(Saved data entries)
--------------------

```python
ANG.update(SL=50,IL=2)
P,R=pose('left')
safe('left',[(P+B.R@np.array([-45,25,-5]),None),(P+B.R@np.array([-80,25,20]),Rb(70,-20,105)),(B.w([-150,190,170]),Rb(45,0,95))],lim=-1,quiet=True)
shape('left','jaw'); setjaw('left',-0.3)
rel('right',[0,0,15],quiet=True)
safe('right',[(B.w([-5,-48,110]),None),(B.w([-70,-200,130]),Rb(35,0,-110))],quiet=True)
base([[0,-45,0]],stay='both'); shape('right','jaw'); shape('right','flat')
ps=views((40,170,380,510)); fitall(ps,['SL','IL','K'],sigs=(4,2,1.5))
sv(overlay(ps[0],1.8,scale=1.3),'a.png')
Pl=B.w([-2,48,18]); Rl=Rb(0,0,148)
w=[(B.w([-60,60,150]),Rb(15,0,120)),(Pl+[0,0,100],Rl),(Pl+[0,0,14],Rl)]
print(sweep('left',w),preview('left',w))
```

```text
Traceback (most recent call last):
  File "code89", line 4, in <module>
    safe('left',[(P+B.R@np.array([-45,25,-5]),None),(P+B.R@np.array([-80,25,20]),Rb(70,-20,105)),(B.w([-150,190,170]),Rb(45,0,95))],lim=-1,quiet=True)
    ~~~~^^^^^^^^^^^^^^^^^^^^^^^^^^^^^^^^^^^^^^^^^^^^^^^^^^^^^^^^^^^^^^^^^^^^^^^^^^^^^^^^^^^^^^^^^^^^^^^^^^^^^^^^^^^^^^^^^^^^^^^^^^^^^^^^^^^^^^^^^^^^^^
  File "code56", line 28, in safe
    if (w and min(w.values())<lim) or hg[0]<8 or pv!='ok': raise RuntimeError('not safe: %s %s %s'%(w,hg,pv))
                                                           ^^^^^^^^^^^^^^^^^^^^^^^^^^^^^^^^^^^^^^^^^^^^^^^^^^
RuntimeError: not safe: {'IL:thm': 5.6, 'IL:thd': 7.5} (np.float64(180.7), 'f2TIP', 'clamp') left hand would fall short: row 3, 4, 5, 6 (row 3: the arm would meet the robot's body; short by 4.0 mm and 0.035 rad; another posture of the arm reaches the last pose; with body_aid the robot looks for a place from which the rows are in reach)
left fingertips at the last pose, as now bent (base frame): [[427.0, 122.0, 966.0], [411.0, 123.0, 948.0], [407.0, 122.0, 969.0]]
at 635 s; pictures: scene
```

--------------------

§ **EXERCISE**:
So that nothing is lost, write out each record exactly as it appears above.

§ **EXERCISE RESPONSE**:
```python
ANG.update(SL=50,IL=2)
P,R=pose('left')
safe('left',[(P+B.R@np.array([-45,25,-5]),None),(P+B.R@np.array([-80,25,20]),Rb(70,-20,105)),(B.w([-150,190,170]),Rb(45,0,95))],lim=-1,quiet=True)
shape('left','jaw'); setjaw('left',-0.3)
rel('right',[0,0,15],quiet=True)
safe('right',[(B.w([-5,-48,110]),None),(B.w([-70,-200,130]),Rb(35,0,-110))],quiet=True)
base([[0,-45,0]],stay='both'); shape('right','jaw'); shape('right','flat')
ps=views((40,170,380,510)); fitall(ps,['SL','IL','K'],sigs=(4,2,1.5))
sv(overlay(ps[0],1.8,scale=1.3),'a.png')
Pl=B.w([-2,48,18]); Rl=Rb(0,0,148)
w=[(B.w([-60,60,150]),Rb(15,0,120)),(Pl+[0,0,100],Rl),(Pl+[0,0,14],Rl)]
print(sweep('left',w),preview('left',w))
```

```text
Traceback (most recent call last):
  File "code89", line 4, in <module>
    safe('left',[(P+B.R@np.array([-45,25,-5]),None),(P+B.R@np.array([-80,25,20]),Rb(70,-20,105)),(B.w([-150,190,170]),Rb(45,0,95))],lim=-1,quiet=True)
    ~~~~^^^^^^^^^^^^^^^^^^^^^^^^^^^^^^^^^^^^^^^^^^^^^^^^^^^^^^^^^^^^^^^^^^^^^^^^^^^^^^^^^^^^^^^^^^^^^^^^^^^^^^^^^^^^^^^^^^^^^^^^^^^^^^^^^^^^^^^^^^^^^^
  File "code56", line 28, in safe
    if (w and min(w.values())<lim) or hg[0]<8 or pv!='ok': raise RuntimeError('not safe: %s %s %s'%(w,hg,pv))
                                                           ^^^^^^^^^^^^^^^^^^^^^^^^^^^^^^^^^^^^^^^^^^^^^^^^^^
RuntimeError: not safe: {'IL:thm': 5.6, 'IL:thd': 7.5} (np.float64(180.7), 'f2TIP', 'clamp') left hand would fall short: row 3, 4, 5, 6 (row 3: the arm would meet the robot's body; short by 4.0 mm and 0.035 rad; another posture of the arm reaches the last pose; with body_aid the robot looks for a place from which the rows are in reach)
left fingertips at the last pose, as now bent (base frame): [[427.0, 122.0, 966.0], [411.0, 123.0, 948.0], [407.0, 122.0, 969.0]]
at 635 s; pictures: scene
```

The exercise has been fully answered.